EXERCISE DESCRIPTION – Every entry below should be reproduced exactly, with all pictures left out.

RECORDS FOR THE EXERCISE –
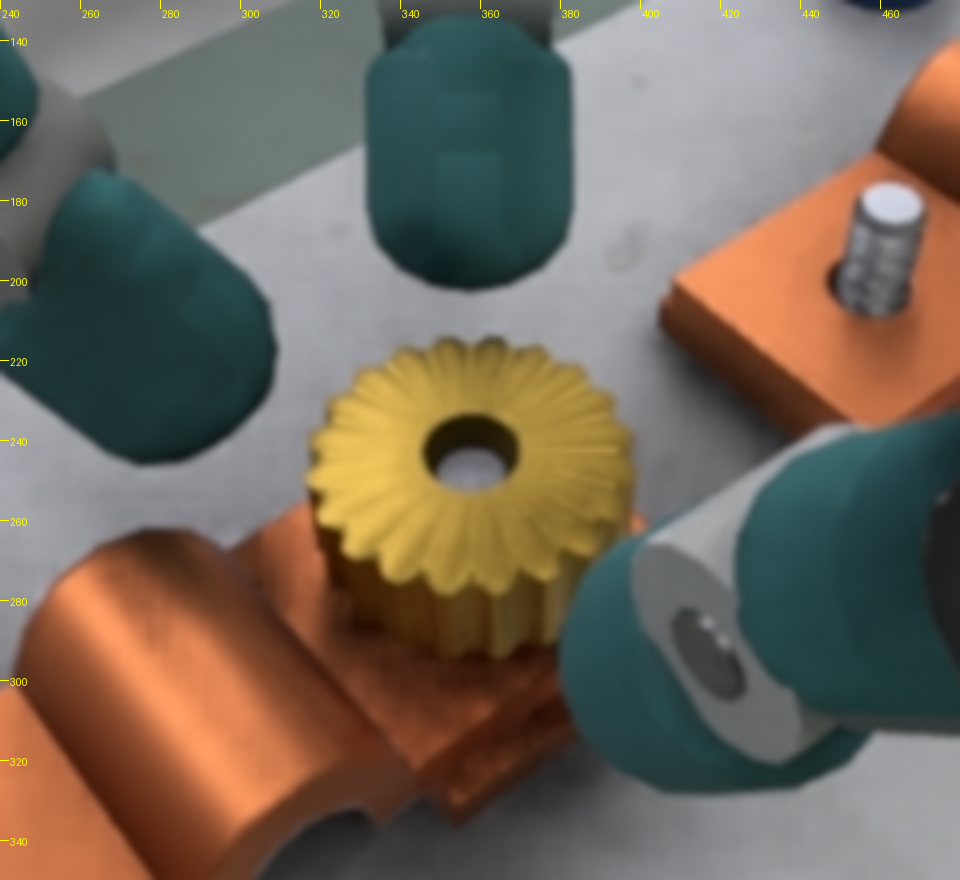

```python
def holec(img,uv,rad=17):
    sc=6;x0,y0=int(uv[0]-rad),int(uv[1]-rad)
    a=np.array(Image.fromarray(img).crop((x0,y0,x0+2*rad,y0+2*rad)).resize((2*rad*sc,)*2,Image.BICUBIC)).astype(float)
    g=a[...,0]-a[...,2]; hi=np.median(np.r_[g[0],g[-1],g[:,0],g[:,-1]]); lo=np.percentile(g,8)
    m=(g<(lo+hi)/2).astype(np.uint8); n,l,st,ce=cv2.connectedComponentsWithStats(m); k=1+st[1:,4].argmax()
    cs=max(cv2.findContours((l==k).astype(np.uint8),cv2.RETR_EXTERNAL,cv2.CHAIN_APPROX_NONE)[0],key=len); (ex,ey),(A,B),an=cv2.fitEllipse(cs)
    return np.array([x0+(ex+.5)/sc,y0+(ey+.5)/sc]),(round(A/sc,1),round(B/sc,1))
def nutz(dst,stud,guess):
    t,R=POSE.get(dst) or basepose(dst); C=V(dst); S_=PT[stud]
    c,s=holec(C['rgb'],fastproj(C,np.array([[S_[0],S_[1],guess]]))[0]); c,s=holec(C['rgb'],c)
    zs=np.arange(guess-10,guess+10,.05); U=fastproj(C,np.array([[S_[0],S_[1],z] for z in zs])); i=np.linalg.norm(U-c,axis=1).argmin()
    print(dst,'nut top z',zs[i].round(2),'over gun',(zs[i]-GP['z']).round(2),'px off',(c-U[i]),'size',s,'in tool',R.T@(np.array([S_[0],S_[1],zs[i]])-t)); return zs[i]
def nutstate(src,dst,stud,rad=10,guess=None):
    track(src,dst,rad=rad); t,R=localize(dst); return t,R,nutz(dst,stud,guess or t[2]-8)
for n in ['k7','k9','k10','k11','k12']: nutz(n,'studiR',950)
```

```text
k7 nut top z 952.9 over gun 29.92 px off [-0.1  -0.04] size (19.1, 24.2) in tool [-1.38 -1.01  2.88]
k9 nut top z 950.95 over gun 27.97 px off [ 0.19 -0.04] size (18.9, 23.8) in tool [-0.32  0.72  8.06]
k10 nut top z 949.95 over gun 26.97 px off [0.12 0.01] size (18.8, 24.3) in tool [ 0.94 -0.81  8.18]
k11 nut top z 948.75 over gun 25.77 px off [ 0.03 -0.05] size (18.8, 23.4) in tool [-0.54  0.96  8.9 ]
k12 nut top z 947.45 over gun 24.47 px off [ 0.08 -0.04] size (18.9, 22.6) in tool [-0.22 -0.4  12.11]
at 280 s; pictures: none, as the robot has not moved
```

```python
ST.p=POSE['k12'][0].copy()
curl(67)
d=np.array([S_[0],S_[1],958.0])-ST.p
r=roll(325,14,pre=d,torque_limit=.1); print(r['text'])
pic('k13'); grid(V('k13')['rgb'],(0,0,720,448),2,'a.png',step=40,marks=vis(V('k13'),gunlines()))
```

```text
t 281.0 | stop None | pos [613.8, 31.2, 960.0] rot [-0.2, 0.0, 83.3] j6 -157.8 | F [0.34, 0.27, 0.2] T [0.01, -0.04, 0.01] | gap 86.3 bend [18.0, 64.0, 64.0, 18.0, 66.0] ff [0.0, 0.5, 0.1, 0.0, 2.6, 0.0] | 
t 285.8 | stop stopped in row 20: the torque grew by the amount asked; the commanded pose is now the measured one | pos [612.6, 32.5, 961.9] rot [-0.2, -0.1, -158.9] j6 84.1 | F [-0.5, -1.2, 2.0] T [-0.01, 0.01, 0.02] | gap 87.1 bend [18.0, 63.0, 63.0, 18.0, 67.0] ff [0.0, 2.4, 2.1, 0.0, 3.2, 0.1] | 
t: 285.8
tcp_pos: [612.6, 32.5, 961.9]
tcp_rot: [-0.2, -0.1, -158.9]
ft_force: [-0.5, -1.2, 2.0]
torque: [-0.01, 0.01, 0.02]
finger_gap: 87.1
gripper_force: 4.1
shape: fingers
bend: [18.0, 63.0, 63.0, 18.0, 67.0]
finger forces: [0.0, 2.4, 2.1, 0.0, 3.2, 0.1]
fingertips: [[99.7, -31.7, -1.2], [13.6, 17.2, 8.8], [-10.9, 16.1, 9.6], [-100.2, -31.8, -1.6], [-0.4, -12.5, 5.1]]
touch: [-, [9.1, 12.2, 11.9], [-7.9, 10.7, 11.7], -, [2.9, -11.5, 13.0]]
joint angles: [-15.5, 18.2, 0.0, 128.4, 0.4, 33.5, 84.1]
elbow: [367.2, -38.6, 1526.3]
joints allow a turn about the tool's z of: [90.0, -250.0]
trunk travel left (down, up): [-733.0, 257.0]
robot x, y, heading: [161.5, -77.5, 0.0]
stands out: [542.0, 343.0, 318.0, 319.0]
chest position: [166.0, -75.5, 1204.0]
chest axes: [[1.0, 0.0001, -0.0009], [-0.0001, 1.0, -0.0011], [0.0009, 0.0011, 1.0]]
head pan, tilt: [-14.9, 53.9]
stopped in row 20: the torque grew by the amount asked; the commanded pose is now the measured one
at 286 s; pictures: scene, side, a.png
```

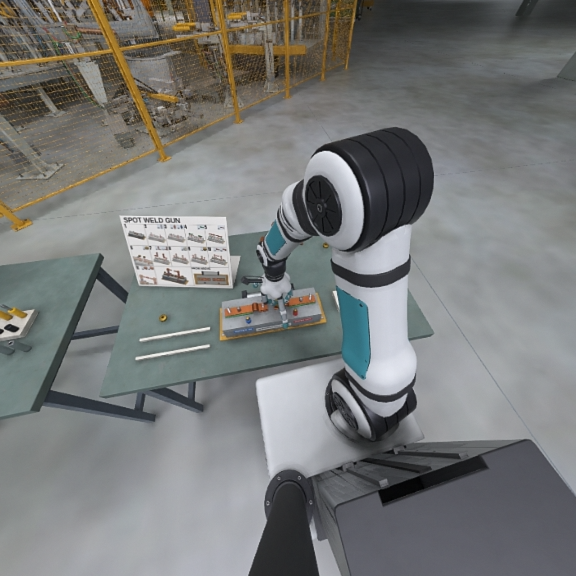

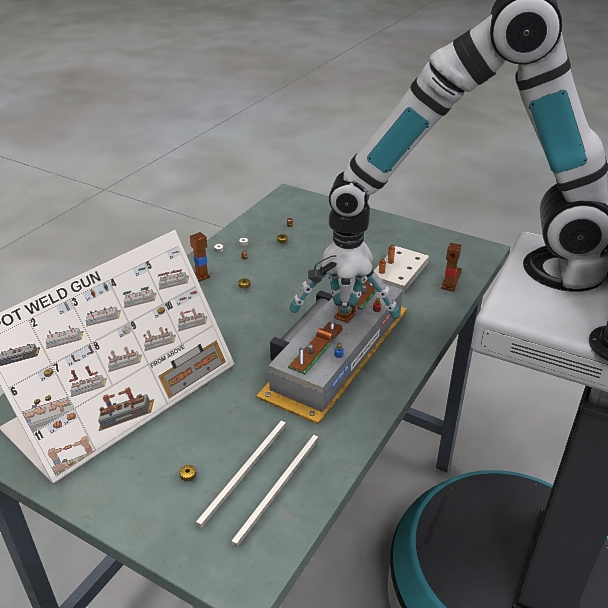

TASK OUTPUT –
```python
def holec(img,uv,rad=17):
    sc=6;x0,y0=int(uv[0]-rad),int(uv[1]-rad)
    a=np.array(Image.fromarray(img).crop((x0,y0,x0+2*rad,y0+2*rad)).resize((2*rad*sc,)*2,Image.BICUBIC)).astype(float)
    g=a[...,0]-a[...,2]; hi=np.median(np.r_[g[0],g[-1],g[:,0],g[:,-1]]); lo=np.percentile(g,8)
    m=(g<(lo+hi)/2).astype(np.uint8); n,l,st,ce=cv2.connectedComponentsWithStats(m); k=1+st[1:,4].argmax()
    cs=max(cv2.findContours((l==k).astype(np.uint8),cv2.RETR_EXTERNAL,cv2.CHAIN_APPROX_NONE)[0],key=len); (ex,ey),(A,B),an=cv2.fitEllipse(cs)
    return np.array([x0+(ex+.5)/sc,y0+(ey+.5)/sc]),(round(A/sc,1),round(B/sc,1))
def nutz(dst,stud,guess):
    t,R=POSE.get(dst) or basepose(dst); C=V(dst); S_=PT[stud]
    c,s=holec(C['rgb'],fastproj(C,np.array([[S_[0],S_[1],guess]]))[0]); c,s=holec(C['rgb'],c)
    zs=np.arange(guess-10,guess+10,.05); U=fastproj(C,np.array([[S_[0],S_[1],z] for z in zs])); i=np.linalg.norm(U-c,axis=1).argmin()
    print(dst,'nut top z',zs[i].round(2),'over gun',(zs[i]-GP['z']).round(2),'px off',(c-U[i]),'size',s,'in tool',R.T@(np.array([S_[0],S_[1],zs[i]])-t)); return zs[i]
def nutstate(src,dst,stud,rad=10,guess=None):
    track(src,dst,rad=rad); t,R=localize(dst); return t,R,nutz(dst,stud,guess or t[2]-8)
for n in ['k7','k9','k10','k11','k12']: nutz(n,'studiR',950)
```

```text
k7 nut top z 952.9 over gun 29.92 px off [-0.1  -0.04] size (19.1, 24.2) in tool [-1.38 -1.01  2.88]
k9 nut top z 950.95 over gun 27.97 px off [ 0.19 -0.04] size (18.9, 23.8) in tool [-0.32  0.72  8.06]
k10 nut top z 949.95 over gun 26.97 px off [0.12 0.01] size (18.8, 24.3) in tool [ 0.94 -0.81  8.18]
k11 nut top z 948.75 over gun 25.77 px off [ 0.03 -0.05] size (18.8, 23.4) in tool [-0.54  0.96  8.9 ]
k12 nut top z 947.45 over gun 24.47 px off [ 0.08 -0.04] size (18.9, 22.6) in tool [-0.22 -0.4  12.11]
at 280 s; pictures: none, as the robot has not moved
```

```python
ST.p=POSE['k12'][0].copy()
curl(67)
d=np.array([S_[0],S_[1],958.0])-ST.p
r=roll(325,14,pre=d,torque_limit=.1); print(r['text'])
pic('k13'); grid(V('k13')['rgb'],(0,0,720,448),2,'a.png',step=40,marks=vis(V('k13'),gunlines()))
```

```text
t 281.0 | stop None | pos [613.8, 31.2, 960.0] rot [-0.2, 0.0, 83.3] j6 -157.8 | F [0.34, 0.27, 0.2] T [0.01, -0.04, 0.01] | gap 86.3 bend [18.0, 64.0, 64.0, 18.0, 66.0] ff [0.0, 0.5, 0.1, 0.0, 2.6, 0.0] | 
t 285.8 | stop stopped in row 20: the torque grew by the amount asked; the commanded pose is now the measured one | pos [612.6, 32.5, 961.9] rot [-0.2, -0.1, -158.9] j6 84.1 | F [-0.5, -1.2, 2.0] T [-0.01, 0.01, 0.02] | gap 87.1 bend [18.0, 63.0, 63.0, 18.0, 67.0] ff [0.0, 2.4, 2.1, 0.0, 3.2, 0.1] | 
t: 285.8
tcp_pos: [612.6, 32.5, 961.9]
tcp_rot: [-0.2, -0.1, -158.9]
ft_force: [-0.5, -1.2, 2.0]
torque: [-0.01, 0.01, 0.02]
finger_gap: 87.1
gripper_force: 4.1
shape: fingers
bend: [18.0, 63.0, 63.0, 18.0, 67.0]
finger forces: [0.0, 2.4, 2.1, 0.0, 3.2, 0.1]
fingertips: [[99.7, -31.7, -1.2], [13.6, 17.2, 8.8], [-10.9, 16.1, 9.6], [-100.2, -31.8, -1.6], [-0.4, -12.5, 5.1]]
touch: [-, [9.1, 12.2, 11.9], [-7.9, 10.7, 11.7], -, [2.9, -11.5, 13.0]]
joint angles: [-15.5, 18.2, 0.0, 128.4, 0.4, 33.5, 84.1]
elbow: [367.2, -38.6, 1526.3]
joints allow a turn about the tool's z of: [90.0, -250.0]
trunk travel left (down, up): [-733.0, 257.0]
robot x, y, heading: [161.5, -77.5, 0.0]
stands out: [542.0, 343.0, 318.0, 319.0]
chest position: [166.0, -75.5, 1204.0]
chest axes: [[1.0, 0.0001, -0.0009], [-0.0001, 1.0, -0.0011], [0.0009, 0.0011, 1.0]]
head pan, tilt: [-14.9, 53.9]
stopped in row 20: the torque grew by the amount asked; the commanded pose is now the measured one
at 286 s; pictures: scene, side, a.png
```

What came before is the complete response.